When they returned Alice married another Sydney man, someone more acceptable to her father, a certain William Ross, whose parents were Scottish-English migrants. William and Alice married in 1895 when Alice was 23, the same age as Suzie when she married George Byrne ten years earlier. William was almost 12 years older than Alice but their marriage was a happy one. They had five daughters, one of whom, Winifred, was my other grandmother. Her son, Ian, married Gertrude Byrne’s daughter, Gwen. So by a strange coincidence the Hickson’s were once again united, when my father married my mother. Their respective grandmothers were cousins.

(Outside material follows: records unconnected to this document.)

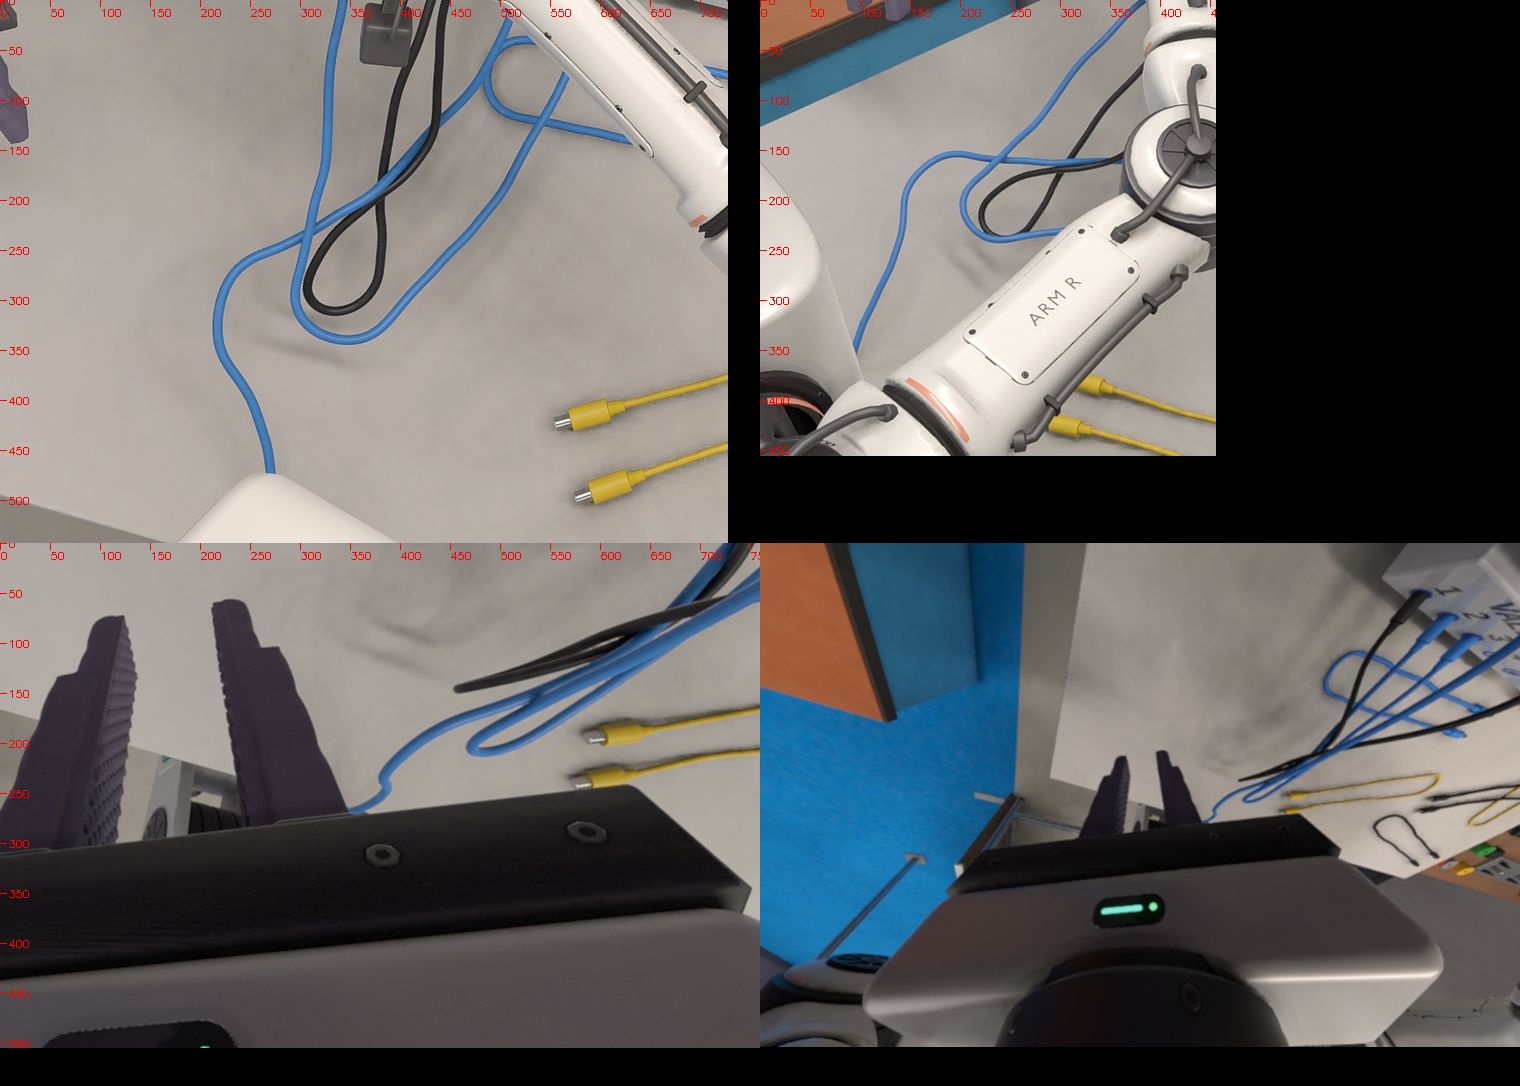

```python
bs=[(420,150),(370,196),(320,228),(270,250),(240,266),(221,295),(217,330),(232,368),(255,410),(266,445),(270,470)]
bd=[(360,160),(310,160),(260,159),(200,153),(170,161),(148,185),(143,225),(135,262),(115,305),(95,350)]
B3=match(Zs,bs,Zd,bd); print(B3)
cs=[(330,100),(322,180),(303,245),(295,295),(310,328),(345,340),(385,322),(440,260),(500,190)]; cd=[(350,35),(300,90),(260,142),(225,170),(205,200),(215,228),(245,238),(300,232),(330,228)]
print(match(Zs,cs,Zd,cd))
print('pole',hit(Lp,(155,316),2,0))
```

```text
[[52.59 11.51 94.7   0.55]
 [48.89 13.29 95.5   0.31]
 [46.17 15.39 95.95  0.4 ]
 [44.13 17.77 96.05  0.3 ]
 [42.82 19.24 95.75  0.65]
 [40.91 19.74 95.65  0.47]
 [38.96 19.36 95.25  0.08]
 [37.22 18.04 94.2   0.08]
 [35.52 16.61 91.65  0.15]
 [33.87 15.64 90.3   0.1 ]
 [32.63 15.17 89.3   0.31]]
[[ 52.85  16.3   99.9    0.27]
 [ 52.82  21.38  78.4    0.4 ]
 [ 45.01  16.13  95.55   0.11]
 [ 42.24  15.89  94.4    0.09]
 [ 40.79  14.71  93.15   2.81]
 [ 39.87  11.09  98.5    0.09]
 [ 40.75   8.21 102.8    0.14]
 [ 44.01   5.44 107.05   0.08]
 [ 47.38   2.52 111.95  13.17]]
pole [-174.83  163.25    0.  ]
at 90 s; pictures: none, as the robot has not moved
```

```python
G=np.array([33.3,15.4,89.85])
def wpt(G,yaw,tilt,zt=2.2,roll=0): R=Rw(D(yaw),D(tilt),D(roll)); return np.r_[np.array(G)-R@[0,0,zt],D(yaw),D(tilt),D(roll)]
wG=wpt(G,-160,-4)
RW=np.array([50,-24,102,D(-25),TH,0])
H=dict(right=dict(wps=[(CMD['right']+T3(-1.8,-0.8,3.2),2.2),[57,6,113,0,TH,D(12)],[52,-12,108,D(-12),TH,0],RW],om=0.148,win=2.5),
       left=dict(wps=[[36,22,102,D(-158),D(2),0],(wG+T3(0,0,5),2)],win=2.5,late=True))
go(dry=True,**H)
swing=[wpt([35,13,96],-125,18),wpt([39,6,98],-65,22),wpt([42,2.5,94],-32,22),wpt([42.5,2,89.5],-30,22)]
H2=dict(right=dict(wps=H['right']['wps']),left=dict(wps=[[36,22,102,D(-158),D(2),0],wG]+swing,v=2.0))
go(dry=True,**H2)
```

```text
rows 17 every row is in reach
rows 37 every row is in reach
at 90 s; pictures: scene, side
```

The Irish side of my family therefore features these two families – the Byrnes and the Hicksons – most prominently. But they are not the only Irish ancestors. Alice Hickson’s mother, Martha, John Hickson’s wife, also had Irish roots. Her mother was a Mary Magenity, from County Down in Northern Ireland, transported as a convict at the age of 17, convicted of stealing from her employer, for whom she served as a housemaid. She arrived in Sydney in 1832, and 7 years later, in 1839, she married an English convict, a certain William Watts, from Wiltshire. They had a whole tribe of kids, one of whom was Martha, who married John Hickson.

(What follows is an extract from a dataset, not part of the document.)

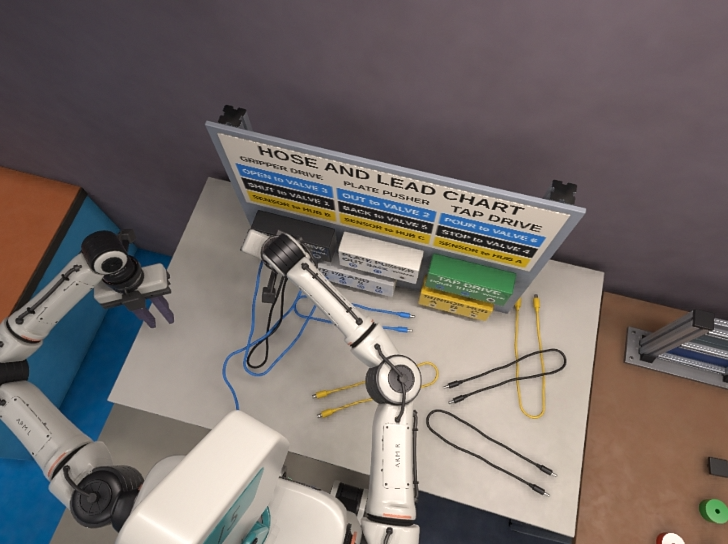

Whatever became of Richard Byrne, George’s younger brother, who had fallen for Alice Hickson, only to be rejected? It turns out that not long after Alice had married, Richard married a girl from Kiama named Victoria Gray. Victoria was also the daughter of Irish immigrants, her father from Ulster and her mother from Tyrone, in Northern Ireland. They had seven children, and Victoria died when she was 66, in 1941.

It would seem the flame of romance between Richard and Alice had never been completely extinguished. Alice’s husband William had died in 1939, a few years before Richard’s wife in 1941. In 1943 Richard and Alice finally married, the young sweethearts finally united in old age. Alice’s father John Hickson was still alive when they married and he still disapproved. He died a few years later but it is said that he never forgave his daughter for going against his wishes. It makes one wonder what Richard could possibly have done to arouse such opposition from Alice’s father. The descriptions I have of Richard are of a cheerful man who was successful in his chosen career and caring to those around him. He was also a strong Christian and in fact worked for the Bible Society for many years. 

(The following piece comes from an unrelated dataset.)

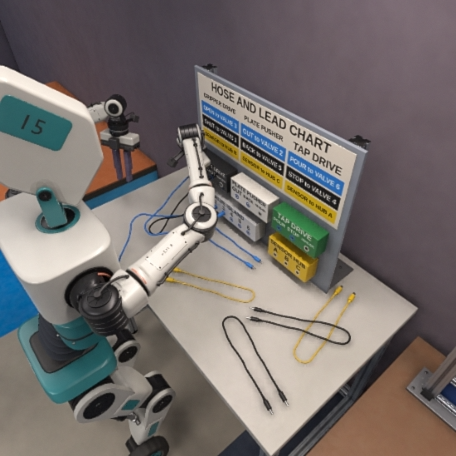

But perhaps John Hickson’s disapproval dated from long before he even met Richard, who tried to woo his daughter. Perhaps it was something that began in the old country, before he left (1866), before Richard was born (1870). John, who was born in Killorglin, knew Richard’s parents George Byrne and Sarah Ruddle. Perhaps a disagreement with George when they had been growing up together was the reason he did not allow his daughter the happiness she longed for withe George’s son so many years later.

My research into our Irish roots will focus chiefly on these two families, the Hicksons and the Byrnes. But I will also touch on Mary Magenity, the convict from northern Ireland, whose daughter Martha married into the Hickson family (John Hickson). She is the only direct ancestral link we have with the convict settlement of Sydney and further afield in the first half of the eighteenth century.